Qual é o status da implementação do Plano Estadual de Agroecologia e Produção Orgânica?
Temos, no estado de Mato Grosso, a Lei Estadual de Agroecologia e Produção Orgânica. Pergunta: o governo vem investindo na produção agroecológica? Parte significativa da soja plantada aqui é transgênica. E, no ano passado, a Comissão Técnica Nacional de Biossegurança (CTNBio) aprovou uma soja resistente a uma combinação de quatro agrotóxicos: 2,4-D, dicamba, mesotriona e glufosinato de amônio [conjunto de herbicidas altamente tóxicos à saúde humana, incluindo riscos de distúrbios endócrinos, doenças neurológicas, reprodutivas e potencial cancerígeno, o último deles banido na Europa]. Aonde é que vai parar isso? Temos ainda a importação de trigo transgênico da Argentina, que é o único país que está exportando um trigo resistente ao glufosinato, um derivado do glifosato. A CTNBio autorizou plantá-lo no Brasil também. Só na Argentina, agora no Brasil e no Paraguai. O resto do mundo não quis saber desse trigo resistente ao glufosinato de amônio [herbicida associado a riscos à saúde humana, como toxicidade neurológica, problemas respiratórios e efeitos reprodutivos]. Então, quer dizer, a situação é terrível. O agronegócio é insaciável.

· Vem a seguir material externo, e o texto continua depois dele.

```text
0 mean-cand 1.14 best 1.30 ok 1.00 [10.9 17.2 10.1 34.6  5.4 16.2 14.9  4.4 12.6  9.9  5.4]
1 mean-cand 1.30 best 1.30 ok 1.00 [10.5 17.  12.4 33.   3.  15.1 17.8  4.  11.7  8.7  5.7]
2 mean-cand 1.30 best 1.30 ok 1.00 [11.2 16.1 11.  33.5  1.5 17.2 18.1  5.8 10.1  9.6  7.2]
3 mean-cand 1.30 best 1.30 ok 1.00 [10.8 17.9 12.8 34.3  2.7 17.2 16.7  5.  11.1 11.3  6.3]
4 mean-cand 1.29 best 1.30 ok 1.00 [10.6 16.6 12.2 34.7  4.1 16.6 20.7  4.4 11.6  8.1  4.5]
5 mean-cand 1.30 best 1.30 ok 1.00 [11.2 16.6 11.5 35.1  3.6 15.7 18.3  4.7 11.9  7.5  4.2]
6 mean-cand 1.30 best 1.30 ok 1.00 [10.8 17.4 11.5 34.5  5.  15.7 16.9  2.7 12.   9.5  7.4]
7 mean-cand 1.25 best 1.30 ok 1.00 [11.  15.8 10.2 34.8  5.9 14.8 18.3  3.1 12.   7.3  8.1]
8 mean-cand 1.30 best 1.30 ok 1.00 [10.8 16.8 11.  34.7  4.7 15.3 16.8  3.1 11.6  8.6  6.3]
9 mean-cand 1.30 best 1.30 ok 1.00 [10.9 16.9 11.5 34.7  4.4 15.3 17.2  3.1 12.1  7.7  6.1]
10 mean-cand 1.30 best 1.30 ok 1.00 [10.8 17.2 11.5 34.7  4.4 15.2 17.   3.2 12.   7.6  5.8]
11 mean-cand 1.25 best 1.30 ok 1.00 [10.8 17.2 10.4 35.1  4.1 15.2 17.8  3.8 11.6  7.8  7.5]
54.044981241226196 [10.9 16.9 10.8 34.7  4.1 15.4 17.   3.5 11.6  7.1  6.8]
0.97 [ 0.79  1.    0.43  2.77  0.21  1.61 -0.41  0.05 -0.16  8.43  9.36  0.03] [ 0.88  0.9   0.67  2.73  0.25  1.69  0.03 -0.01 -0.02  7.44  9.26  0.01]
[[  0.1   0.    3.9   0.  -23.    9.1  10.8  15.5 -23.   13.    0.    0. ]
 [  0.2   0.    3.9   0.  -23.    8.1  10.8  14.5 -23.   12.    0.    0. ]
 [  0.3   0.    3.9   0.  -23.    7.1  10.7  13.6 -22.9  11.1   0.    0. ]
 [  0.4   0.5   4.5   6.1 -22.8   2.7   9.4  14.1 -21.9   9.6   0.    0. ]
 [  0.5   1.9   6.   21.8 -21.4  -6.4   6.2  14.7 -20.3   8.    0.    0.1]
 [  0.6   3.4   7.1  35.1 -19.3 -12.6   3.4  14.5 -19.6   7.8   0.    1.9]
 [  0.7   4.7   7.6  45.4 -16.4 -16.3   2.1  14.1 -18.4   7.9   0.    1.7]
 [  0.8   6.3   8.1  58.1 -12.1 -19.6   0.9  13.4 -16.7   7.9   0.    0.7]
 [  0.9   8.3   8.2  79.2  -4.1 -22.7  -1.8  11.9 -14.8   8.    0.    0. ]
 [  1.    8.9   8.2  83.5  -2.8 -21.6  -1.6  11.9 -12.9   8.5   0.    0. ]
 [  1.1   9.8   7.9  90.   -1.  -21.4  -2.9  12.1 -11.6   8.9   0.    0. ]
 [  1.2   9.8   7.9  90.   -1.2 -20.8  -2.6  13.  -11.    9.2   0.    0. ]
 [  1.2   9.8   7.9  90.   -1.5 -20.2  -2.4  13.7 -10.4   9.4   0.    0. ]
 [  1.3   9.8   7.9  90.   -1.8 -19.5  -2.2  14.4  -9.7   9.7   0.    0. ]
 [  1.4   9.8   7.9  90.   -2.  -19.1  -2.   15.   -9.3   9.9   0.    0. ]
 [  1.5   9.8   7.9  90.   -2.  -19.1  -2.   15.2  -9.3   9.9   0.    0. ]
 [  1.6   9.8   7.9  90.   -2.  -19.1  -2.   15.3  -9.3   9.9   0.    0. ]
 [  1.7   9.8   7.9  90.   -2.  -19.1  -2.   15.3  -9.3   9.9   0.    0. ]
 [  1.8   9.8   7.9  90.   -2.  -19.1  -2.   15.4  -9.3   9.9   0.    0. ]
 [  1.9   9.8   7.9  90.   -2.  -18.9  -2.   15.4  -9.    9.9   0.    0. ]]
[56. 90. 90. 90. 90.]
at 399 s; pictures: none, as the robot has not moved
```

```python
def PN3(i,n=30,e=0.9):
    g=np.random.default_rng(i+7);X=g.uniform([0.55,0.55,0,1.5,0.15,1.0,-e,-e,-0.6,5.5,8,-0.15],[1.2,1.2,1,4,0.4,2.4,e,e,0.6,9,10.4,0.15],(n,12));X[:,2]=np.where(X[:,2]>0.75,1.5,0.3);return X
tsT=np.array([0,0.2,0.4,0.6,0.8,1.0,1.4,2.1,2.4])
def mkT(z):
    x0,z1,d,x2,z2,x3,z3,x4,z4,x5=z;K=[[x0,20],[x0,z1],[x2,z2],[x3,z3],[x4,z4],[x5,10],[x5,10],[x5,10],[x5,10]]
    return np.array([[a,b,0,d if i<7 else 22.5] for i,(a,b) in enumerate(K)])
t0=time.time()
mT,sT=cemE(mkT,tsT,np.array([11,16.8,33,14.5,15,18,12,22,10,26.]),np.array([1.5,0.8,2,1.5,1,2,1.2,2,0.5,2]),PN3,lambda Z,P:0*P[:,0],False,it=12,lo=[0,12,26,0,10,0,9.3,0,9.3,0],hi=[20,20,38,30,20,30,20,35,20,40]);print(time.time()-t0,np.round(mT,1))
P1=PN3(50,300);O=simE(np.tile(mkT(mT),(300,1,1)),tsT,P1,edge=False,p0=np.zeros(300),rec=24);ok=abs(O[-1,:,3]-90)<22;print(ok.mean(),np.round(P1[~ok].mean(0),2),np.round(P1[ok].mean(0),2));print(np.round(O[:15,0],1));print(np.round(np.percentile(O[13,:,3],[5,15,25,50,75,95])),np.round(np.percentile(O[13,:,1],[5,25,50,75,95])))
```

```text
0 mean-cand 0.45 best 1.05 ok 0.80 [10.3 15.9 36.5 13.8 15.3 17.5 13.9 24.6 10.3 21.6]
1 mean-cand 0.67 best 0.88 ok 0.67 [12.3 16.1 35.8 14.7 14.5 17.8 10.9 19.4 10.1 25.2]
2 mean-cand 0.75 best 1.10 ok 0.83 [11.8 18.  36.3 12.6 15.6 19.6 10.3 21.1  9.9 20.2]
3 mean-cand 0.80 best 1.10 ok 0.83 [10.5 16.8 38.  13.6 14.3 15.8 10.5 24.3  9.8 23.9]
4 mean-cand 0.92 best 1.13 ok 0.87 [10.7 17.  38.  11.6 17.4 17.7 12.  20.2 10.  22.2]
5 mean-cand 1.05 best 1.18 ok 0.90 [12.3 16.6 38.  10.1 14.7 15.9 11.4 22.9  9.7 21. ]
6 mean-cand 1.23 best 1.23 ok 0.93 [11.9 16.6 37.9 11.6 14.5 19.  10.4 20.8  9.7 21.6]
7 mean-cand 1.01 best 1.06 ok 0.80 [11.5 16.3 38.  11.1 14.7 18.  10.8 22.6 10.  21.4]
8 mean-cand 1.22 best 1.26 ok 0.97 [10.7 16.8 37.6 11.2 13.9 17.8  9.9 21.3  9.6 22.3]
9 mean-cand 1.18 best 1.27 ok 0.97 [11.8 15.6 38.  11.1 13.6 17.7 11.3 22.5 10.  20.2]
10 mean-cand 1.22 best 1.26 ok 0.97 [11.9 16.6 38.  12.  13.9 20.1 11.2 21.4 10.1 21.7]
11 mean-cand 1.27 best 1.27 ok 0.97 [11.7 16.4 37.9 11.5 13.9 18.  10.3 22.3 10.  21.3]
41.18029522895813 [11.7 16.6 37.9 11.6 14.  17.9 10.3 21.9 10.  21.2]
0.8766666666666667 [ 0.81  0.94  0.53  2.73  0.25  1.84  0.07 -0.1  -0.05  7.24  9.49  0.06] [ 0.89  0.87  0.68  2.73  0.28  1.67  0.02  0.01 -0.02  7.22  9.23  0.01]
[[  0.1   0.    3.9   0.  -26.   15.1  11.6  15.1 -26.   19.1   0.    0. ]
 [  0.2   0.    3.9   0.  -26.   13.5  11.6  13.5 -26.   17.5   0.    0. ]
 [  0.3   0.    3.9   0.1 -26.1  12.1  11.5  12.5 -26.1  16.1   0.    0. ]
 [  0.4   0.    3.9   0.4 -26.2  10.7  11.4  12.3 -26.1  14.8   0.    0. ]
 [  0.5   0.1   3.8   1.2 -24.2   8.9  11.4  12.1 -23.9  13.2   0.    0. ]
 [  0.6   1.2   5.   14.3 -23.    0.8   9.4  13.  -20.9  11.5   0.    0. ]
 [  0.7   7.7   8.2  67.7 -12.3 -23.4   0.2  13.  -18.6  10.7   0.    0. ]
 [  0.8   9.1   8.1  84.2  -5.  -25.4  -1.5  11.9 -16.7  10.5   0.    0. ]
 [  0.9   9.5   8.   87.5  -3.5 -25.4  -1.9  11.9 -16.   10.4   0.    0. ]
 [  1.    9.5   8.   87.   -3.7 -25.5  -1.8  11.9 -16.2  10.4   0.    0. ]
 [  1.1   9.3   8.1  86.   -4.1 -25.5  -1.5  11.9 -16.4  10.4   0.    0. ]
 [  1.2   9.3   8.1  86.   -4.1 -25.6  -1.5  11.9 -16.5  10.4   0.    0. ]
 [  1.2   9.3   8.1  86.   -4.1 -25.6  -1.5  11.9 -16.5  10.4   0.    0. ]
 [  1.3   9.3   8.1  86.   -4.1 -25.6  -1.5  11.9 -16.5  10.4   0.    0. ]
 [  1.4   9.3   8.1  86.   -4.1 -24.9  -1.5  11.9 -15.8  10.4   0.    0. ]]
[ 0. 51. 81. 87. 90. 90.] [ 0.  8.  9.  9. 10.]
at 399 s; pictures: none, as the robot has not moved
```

Como o senhor consegue sustentar sua atuação crítica em meio a um cenário tão adverso?
A gente continua porque conta com uma rede de pesquisa, nacional e internacional, para nos apoiar. Mas é preciso haver uma mobilização popular, sindical, social, para que a gente tenha uma vigilância em saúde no país. Porque o outro lado – o agro, a indústria de alimentos –, se tiver que vender contaminado e se tiver que contaminar a água, a chuva, o ar, o leite… não está nem aí.